When a decision is made in a state of uncertainty, it has to be evaluated in that state of uncertainty. For it is the uncertainty that imposes the greatest cost. In the case of TARP, the key question is to determine whether the government negotiated the right terms on behalf of the people at the time of the decision, when the banks faced enormous existential uncertainty. There is little question that the government did not get a good deal. Just take a look at the kinds of deals that the banks themselves get when they save failing companies from bankruptcy! (This often involves the banks owning a vast majority of the shares of said companies in addition to multifarious onerous conditions.) Or, how banks act when we don't pay our credit card or loan bills: is it okay for us to stop paying for a year, repay the amount in full, and declare no harm done?

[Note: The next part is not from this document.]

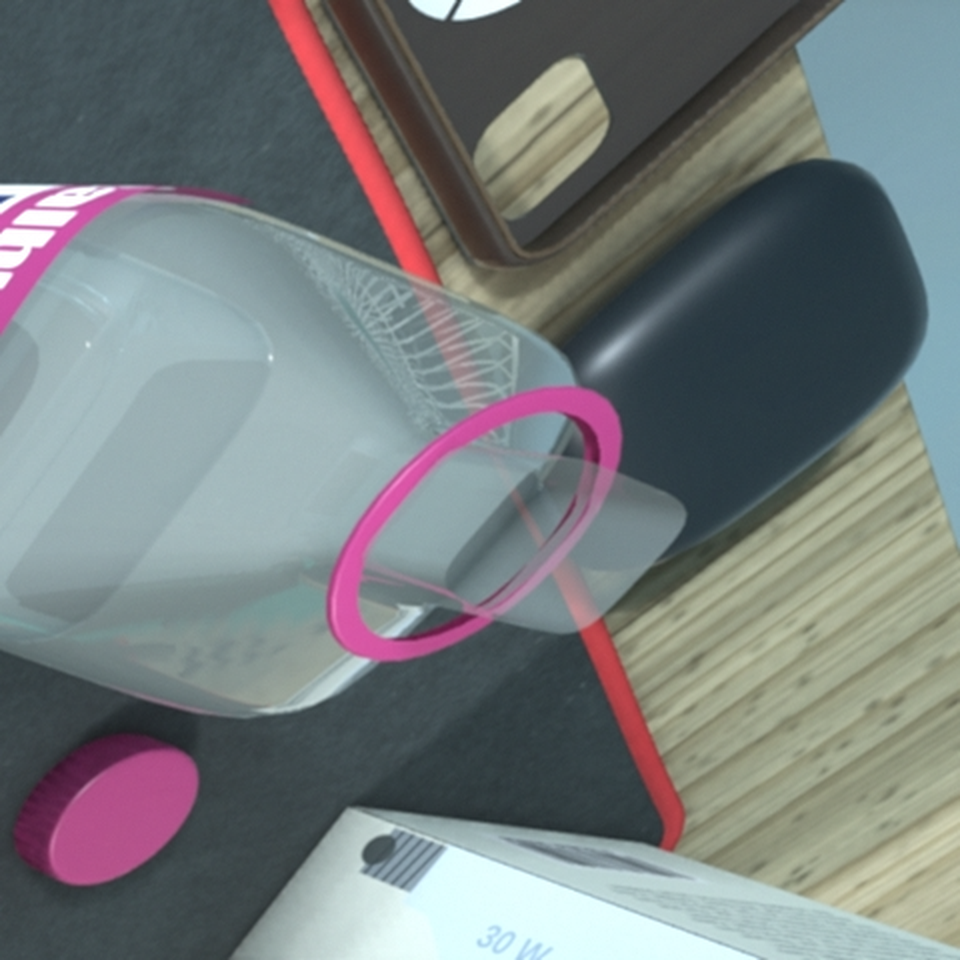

Of course, there were a zillion other policies not called TARP that directly benefited banks at a cost to the people, and thus a variety of arguments why the bank rescue was not costless. My favorite is the suspension of mark-to-market accounting so banks can list their assets at fictitious prices (some of these assets are cash flows from "liar loans" and so on). I will outsource the big picture to economist Dean Baker who does a great job "beating the press" every day (here, and here).